The Disappearing Expert

There was a book published in 2017 called "The Death of Expertise" that explained why so many of us turned against established experts. We began to dismiss their credentials as elitist, or we started questioning the idea of expertise itself. The result is that we now treat every opinion as equally valid.

What we lost in that shift is the ability to tell who actually knows what they are talking about. I miss knowing what truly qualifies someone to speak on complicated topics. When did we stop caring whether someone has actually studied economics before they explain inflation, or worked in healthcare before they dismiss medical research?

This matters more than ever because AI is making everything harder to verify. With deepfakes and AI-generated articles, we now live in a world where you can't always trust what you see or read. Hearing from people who actually know their stuff isn't just helpful anymore, it's essential. When everything can be faked, actual expertise becomes one of the few things we can still hold on to.

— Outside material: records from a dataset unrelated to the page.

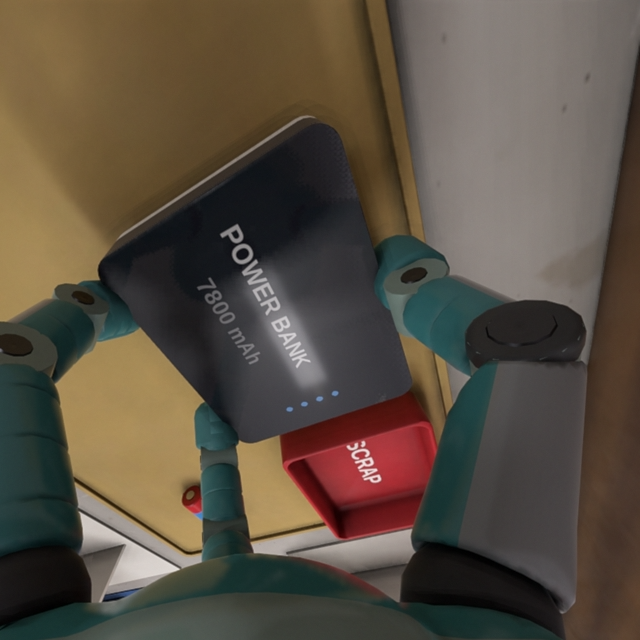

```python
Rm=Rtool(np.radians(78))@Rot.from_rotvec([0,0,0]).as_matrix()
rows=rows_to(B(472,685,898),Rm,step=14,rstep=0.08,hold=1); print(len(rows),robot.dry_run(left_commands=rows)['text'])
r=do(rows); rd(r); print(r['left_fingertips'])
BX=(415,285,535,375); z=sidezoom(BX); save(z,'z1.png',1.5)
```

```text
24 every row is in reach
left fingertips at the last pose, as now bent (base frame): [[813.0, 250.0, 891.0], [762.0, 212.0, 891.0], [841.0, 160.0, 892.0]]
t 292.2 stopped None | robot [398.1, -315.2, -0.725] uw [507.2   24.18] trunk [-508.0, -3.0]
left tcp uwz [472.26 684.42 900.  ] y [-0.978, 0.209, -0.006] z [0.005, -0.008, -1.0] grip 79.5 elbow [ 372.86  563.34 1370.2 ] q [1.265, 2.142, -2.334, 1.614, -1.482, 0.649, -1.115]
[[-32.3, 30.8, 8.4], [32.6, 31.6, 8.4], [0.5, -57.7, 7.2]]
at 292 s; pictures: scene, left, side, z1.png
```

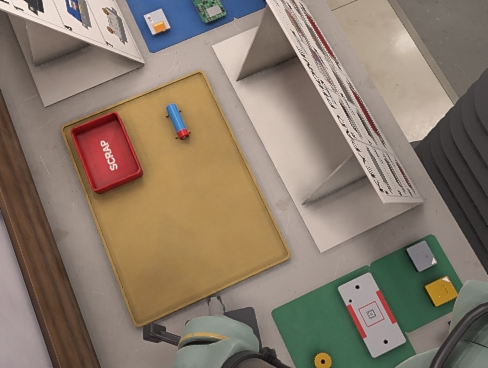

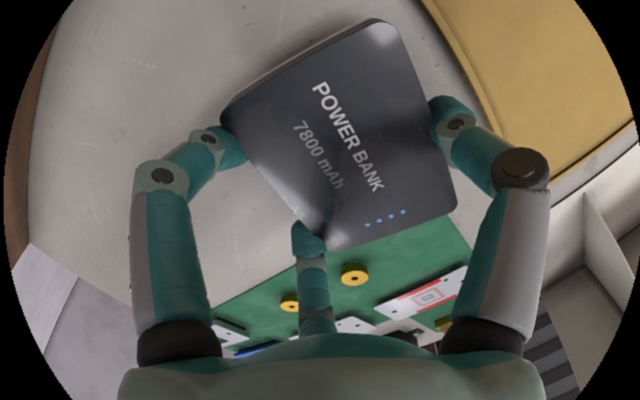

And yet, we're building AI systems that could erase that entirely. When we let AI do all our research for us, we risk not just ignoring experts—we won't even know they exist. Right now, AI pulls from Reddit, Quora, or news snippets, blending expert voices with random ones. Attribution disappears. Bias is hidden. By the time you're reading the output, you have no idea whose perspective you're seeing, or whose you're missing.

But there does seem to be a shift away from shallow takes. Super-specialized newsletters and 3-hour deep-dive podcasts with actual experts are finding real audiences. People are hungry for context, for understanding how all the pieces connect, and for someone who can explain not just what's happening but why it matters. Maybe we are finally tired of TikTok takes?

AI is arriving at exactly this inflection point. Just as people are rediscovering the value of expertise, we're building systems that could make it invisible. This is why attribution matters so much. We need to see where AI is getting its information. And to trust expertise again, people need to see not just information but the people behind it, including their work, their history, and their perspective.

I'm working on something new to try to address some of these challenges. The questions I'm wrestling with are these: How do we build systems, whether in AI, media or education that put real expertise front and center? What would it actually look like to design for credibility instead of virality? I'd genuinely love your thoughts.